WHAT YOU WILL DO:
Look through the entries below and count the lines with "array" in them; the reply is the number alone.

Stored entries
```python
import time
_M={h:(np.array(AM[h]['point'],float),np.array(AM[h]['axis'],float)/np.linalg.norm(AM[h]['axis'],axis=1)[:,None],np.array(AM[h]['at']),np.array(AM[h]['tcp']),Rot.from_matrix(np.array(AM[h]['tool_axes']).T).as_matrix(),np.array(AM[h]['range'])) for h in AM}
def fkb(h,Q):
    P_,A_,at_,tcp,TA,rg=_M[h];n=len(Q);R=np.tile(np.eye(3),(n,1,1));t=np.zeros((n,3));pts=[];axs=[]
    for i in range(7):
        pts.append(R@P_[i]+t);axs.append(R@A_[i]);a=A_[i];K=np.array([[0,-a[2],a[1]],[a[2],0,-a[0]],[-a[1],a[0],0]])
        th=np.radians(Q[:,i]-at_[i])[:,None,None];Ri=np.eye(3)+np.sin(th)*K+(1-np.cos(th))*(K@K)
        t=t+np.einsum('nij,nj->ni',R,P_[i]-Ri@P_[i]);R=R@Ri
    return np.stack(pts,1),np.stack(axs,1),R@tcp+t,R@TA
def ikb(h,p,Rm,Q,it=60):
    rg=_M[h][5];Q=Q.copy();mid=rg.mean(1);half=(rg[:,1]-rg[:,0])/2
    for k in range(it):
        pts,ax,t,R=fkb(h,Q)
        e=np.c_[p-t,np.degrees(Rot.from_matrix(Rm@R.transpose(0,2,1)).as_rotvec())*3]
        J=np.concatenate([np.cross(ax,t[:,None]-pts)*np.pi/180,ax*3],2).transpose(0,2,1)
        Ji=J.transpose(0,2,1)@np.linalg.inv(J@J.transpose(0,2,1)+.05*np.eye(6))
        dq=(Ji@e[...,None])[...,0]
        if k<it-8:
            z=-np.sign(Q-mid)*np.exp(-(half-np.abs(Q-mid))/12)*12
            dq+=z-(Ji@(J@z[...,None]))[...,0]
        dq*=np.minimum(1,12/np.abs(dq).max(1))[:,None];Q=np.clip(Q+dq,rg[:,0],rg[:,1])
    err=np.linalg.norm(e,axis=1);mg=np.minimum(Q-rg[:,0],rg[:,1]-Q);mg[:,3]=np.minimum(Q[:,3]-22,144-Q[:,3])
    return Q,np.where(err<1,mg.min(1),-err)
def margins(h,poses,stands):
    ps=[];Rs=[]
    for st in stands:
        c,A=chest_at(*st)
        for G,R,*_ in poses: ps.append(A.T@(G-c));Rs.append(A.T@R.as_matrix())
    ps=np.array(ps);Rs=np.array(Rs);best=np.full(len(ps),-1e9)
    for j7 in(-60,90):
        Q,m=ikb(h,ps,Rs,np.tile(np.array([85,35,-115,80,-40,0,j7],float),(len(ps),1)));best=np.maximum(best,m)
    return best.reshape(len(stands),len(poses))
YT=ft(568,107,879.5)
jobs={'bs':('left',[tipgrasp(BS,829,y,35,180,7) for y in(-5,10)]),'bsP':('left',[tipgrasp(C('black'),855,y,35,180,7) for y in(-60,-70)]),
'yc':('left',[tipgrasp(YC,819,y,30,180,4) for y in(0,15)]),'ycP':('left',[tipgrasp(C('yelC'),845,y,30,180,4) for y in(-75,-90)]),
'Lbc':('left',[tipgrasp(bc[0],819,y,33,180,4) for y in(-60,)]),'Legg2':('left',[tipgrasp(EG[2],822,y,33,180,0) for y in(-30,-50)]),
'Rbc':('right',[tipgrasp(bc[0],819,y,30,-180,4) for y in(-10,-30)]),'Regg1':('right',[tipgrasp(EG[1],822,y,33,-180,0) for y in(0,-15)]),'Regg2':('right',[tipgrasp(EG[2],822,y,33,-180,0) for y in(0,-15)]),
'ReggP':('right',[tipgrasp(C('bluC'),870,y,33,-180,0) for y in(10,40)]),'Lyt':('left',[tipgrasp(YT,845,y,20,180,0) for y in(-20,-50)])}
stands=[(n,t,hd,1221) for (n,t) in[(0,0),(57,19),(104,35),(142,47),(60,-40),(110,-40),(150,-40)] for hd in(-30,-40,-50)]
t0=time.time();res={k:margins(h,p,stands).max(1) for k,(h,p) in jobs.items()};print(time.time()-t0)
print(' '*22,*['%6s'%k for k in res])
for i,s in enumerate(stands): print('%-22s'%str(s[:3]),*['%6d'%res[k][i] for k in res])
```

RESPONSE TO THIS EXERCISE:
4